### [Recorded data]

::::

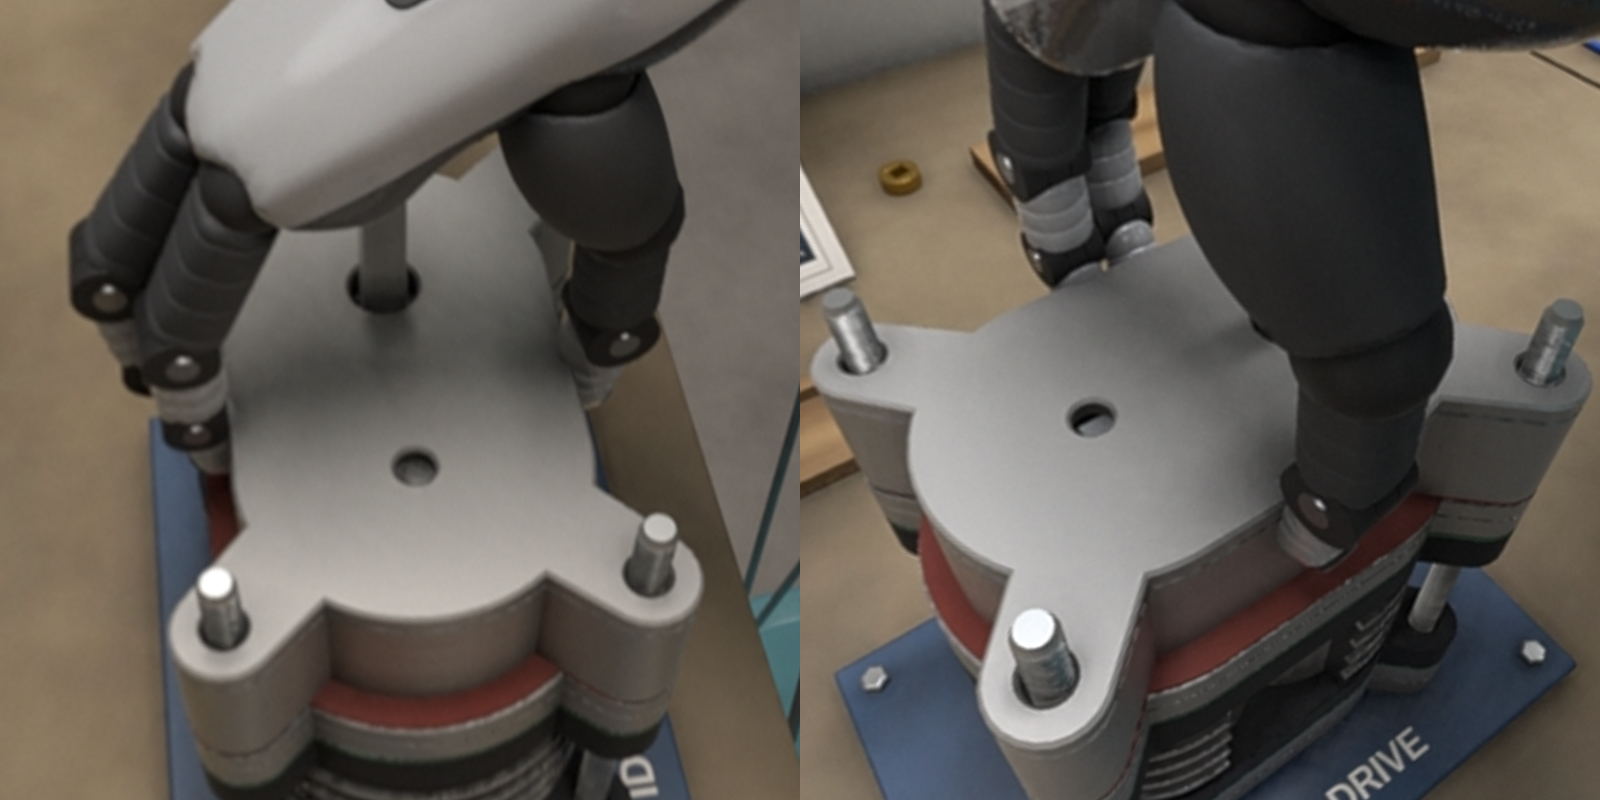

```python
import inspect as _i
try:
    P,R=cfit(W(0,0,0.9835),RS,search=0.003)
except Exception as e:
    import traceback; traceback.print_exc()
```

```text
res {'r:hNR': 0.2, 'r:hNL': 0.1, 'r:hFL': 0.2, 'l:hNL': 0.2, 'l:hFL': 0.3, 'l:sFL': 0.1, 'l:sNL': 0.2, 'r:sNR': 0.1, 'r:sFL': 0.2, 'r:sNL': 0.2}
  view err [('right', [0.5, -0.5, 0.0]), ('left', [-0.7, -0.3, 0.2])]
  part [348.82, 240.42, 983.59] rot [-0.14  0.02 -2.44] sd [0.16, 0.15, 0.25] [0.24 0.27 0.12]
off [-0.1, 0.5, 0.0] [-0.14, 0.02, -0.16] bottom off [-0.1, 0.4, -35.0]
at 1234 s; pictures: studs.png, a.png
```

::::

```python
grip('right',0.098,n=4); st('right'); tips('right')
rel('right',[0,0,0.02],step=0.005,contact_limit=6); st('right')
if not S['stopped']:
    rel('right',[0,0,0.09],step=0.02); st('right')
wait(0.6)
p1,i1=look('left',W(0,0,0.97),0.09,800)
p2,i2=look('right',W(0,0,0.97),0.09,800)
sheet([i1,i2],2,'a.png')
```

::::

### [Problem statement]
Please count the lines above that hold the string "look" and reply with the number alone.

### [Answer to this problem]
2